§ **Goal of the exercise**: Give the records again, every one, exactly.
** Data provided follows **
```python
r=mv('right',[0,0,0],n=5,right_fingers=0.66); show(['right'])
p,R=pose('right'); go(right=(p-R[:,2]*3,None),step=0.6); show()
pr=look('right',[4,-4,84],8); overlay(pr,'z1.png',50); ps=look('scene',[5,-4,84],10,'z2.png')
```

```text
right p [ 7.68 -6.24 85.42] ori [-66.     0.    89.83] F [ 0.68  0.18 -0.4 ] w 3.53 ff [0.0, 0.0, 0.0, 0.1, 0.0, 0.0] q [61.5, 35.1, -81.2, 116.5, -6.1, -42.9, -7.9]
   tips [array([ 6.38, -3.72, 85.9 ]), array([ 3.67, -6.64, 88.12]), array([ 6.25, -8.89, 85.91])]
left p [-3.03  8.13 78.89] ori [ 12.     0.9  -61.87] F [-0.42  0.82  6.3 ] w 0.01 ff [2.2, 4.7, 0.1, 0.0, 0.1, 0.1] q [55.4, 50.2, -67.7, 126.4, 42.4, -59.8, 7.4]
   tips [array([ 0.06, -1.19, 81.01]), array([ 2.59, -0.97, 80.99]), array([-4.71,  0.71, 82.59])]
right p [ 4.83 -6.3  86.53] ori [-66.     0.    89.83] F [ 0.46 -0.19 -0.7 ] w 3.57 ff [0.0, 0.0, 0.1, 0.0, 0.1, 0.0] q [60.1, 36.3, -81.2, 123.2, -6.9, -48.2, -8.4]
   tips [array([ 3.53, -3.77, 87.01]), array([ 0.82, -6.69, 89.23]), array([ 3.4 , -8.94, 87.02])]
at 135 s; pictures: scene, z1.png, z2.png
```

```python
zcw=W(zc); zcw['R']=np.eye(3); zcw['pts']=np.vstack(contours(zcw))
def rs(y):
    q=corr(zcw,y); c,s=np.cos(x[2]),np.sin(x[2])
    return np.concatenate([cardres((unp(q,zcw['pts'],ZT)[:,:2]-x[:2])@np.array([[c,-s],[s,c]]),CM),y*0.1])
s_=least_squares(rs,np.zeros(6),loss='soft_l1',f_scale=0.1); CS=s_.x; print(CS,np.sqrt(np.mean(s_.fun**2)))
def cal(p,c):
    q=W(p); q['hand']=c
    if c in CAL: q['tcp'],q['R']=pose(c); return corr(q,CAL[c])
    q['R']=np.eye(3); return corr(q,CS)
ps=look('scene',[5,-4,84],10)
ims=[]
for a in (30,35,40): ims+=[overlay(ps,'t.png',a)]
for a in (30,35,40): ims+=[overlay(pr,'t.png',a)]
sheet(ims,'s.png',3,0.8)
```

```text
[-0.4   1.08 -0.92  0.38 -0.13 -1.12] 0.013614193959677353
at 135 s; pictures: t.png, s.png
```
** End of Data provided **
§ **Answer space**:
```python
r=mv('right',[0,0,0],n=5,right_fingers=0.66); show(['right'])
p,R=pose('right'); go(right=(p-R[:,2]*3,None),step=0.6); show()
pr=look('right',[4,-4,84],8); overlay(pr,'z1.png',50); ps=look('scene',[5,-4,84],10,'z2.png')
```

```text
right p [ 7.68 -6.24 85.42] ori [-66.     0.    89.83] F [ 0.68  0.18 -0.4 ] w 3.53 ff [0.0, 0.0, 0.0, 0.1, 0.0, 0.0] q [61.5, 35.1, -81.2, 116.5, -6.1, -42.9, -7.9]
   tips [array([ 6.38, -3.72, 85.9 ]), array([ 3.67, -6.64, 88.12]), array([ 6.25, -8.89, 85.91])]
left p [-3.03  8.13 78.89] ori [ 12.     0.9  -61.87] F [-0.42  0.82  6.3 ] w 0.01 ff [2.2, 4.7, 0.1, 0.0, 0.1, 0.1] q [55.4, 50.2, -67.7, 126.4, 42.4, -59.8, 7.4]
   tips [array([ 0.06, -1.19, 81.01]), array([ 2.59, -0.97, 80.99]), array([-4.71,  0.71, 82.59])]
right p [ 4.83 -6.3  86.53] ori [-66.     0.    89.83] F [ 0.46 -0.19 -0.7 ] w 3.57 ff [0.0, 0.0, 0.1, 0.0, 0.1, 0.0] q [60.1, 36.3, -81.2, 123.2, -6.9, -48.2, -8.4]
   tips [array([ 3.53, -3.77, 87.01]), array([ 0.82, -6.69, 89.23]), array([ 3.4 , -8.94, 87.02])]
at 135 s; pictures: scene, z1.png, z2.png
```

```python
zcw=W(zc); zcw['R']=np.eye(3); zcw['pts']=np.vstack(contours(zcw))
def rs(y):
    q=corr(zcw,y); c,s=np.cos(x[2]),np.sin(x[2])
    return np.concatenate([cardres((unp(q,zcw['pts'],ZT)[:,:2]-x[:2])@np.array([[c,-s],[s,c]]),CM),y*0.1])
s_=least_squares(rs,np.zeros(6),loss='soft_l1',f_scale=0.1); CS=s_.x; print(CS,np.sqrt(np.mean(s_.fun**2)))
def cal(p,c):
    q=W(p); q['hand']=c
    if c in CAL: q['tcp'],q['R']=pose(c); return corr(q,CAL[c])
    q['R']=np.eye(3); return corr(q,CS)
ps=look('scene',[5,-4,84],10)
ims=[]
for a in (30,35,40): ims+=[overlay(ps,'t.png',a)]
for a in (30,35,40): ims+=[overlay(pr,'t.png',a)]
sheet(ims,'s.png',3,0.8)
```

```text
[-0.4   1.08 -0.92  0.38 -0.13 -1.12] 0.013614193959677353
at 135 s; pictures: t.png, s.png
```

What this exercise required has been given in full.